Przez trzech Polaków spokojne życie mieszkańców Orawskiego Podzamcza, słowackiej wsi położonej 35 kilometrów od granicy z Polską, zmieniło się w dramat.
- Mieszkaliśmy dwa domy dalej. Znałam go od urodzenia. To jest straszne. Nie da się tego opisać. To dotknęło całe Orawskie Podzamcze - powiedziała jedna z mieszkanek.
- Ukarać ich i wsadzić do więzienia na całe życie. To było celowe morderstwo. Wszyscy Polacy są winni. Ja bym im pozwoliła jeździć 20 kilometrów na godzinę po Słowacji - stwierdziła wyraźnie przejęta mieszkanka wsi. Zdaniem starszej pani "Oni [Polacy - przyp. red.] jeżdżą po Słowacji jak wariaci".

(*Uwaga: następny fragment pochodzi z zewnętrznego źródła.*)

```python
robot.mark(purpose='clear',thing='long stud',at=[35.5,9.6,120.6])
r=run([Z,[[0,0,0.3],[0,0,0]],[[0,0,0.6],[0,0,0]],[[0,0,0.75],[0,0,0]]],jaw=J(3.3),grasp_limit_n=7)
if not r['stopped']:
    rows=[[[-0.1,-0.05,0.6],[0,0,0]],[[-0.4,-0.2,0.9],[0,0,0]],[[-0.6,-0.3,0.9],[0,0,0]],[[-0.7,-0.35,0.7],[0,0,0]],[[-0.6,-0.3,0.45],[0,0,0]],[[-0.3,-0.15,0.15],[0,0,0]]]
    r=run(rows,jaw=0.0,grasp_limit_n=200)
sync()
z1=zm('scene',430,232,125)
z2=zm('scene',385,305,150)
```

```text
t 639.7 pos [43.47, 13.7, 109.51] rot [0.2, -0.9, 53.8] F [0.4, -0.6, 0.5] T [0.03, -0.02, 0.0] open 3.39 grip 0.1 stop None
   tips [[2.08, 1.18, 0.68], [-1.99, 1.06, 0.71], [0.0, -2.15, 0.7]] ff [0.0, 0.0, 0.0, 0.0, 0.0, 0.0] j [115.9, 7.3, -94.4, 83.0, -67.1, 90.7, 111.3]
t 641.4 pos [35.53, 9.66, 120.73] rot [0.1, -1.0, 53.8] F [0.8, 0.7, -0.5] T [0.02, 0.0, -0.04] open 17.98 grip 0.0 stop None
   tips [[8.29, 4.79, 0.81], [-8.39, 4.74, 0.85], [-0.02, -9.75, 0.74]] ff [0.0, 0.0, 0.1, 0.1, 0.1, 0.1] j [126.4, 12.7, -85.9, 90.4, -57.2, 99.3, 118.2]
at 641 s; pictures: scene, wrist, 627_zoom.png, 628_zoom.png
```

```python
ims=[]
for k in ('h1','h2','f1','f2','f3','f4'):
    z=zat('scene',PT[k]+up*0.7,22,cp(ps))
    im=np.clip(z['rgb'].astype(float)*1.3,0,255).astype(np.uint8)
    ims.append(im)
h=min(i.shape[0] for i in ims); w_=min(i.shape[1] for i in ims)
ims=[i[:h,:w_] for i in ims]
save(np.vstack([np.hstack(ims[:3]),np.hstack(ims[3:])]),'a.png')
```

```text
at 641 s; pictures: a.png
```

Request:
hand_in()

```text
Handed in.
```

Reporterzy magazynu "Czarno na białym" dotarli do syna zabitego Słowaka. Podczas wypadku siedział obok ojca na przednim siedzeniu. - Mam rany na nodze, rękach i łokciu. Fizycznie jest wszystko w porządku. Psychicznie jest trudno, mnie i mamie - powiedział Michał Onczo.
"To była sekunda"
Syn Stefana Onczo nie chce pokazywać twarzy przed kamerą, ale chce, żeby Polacy zapamiętali jego ojca. Zgodził się, w pierwszej w ogóle rozmowie z mediami, opowiedzieć o tym, co stało się ostatniej niedzieli września.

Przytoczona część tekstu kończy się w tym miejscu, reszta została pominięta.